Prospek KAEF Masih Menjanjikan?

Dengan kinerjanya yang lesu pada kuartal pertama tahun ini, laju peningkatan saham KAEF selama ini menjadi kurang berdasar. Alhasil, saham KAEF terlihat cukup mahal. Valuasi price to earning ratio (PER)  KAEF kini ada di level 191,08 kali. Ini jauh lebih tinggi ketimbang KLBF yang hanya 22,23 kali.

Meskipun demikian, jika rencana restrukturisasi dan transformasinya berjalan mulus, tentu masih ada harapan kinerja keuangan KAEF akan kembali membaik seperti kondisi 2018. Selain itu, kita belum mendapatkan rilis kinerja keuangan KAEF untuk periode 30 Juni 2021. Bisa jadi sudah ada perbaikan signifikan.

Sebagai emiten BUMN farmasi terbesar, KAEF tentu bakal mendapatkan dukungan penuh dari pemerintah. Dengan kata lain, prospek jangka panjangnya cukup menjanjikan. Hanya saja, ketidakmampuannya mengoptimalkan keuntungan di momen pandemi tentu tidak sesuai harapan.

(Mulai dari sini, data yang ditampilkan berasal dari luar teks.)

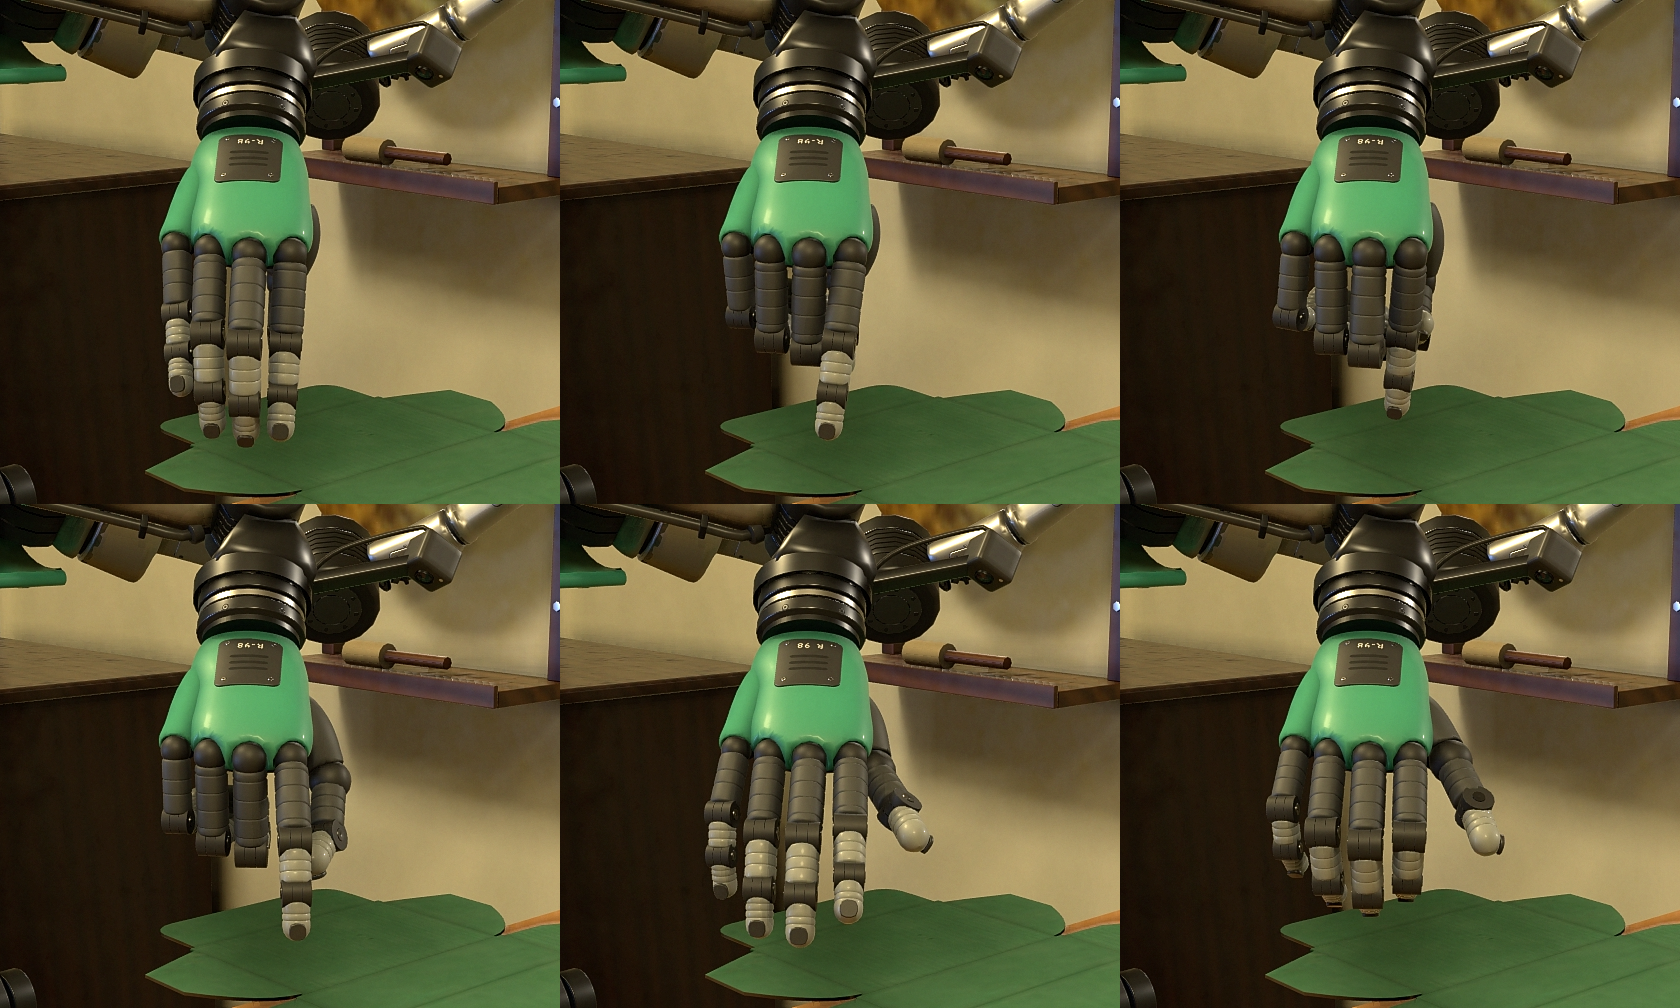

Dengan valuasinya yang kini sudah terlalu tinggi, adanya kenaikan harga saham KAEF di masa mendatang justru hanya akan menjadikan valuasinya bertambah mahal dan tidak lagi wajar. Oleh karena itu, investor perlu tetap hati-hati terhadap sentimen yang mungkin bakal menerbangkan lagi sahamnya.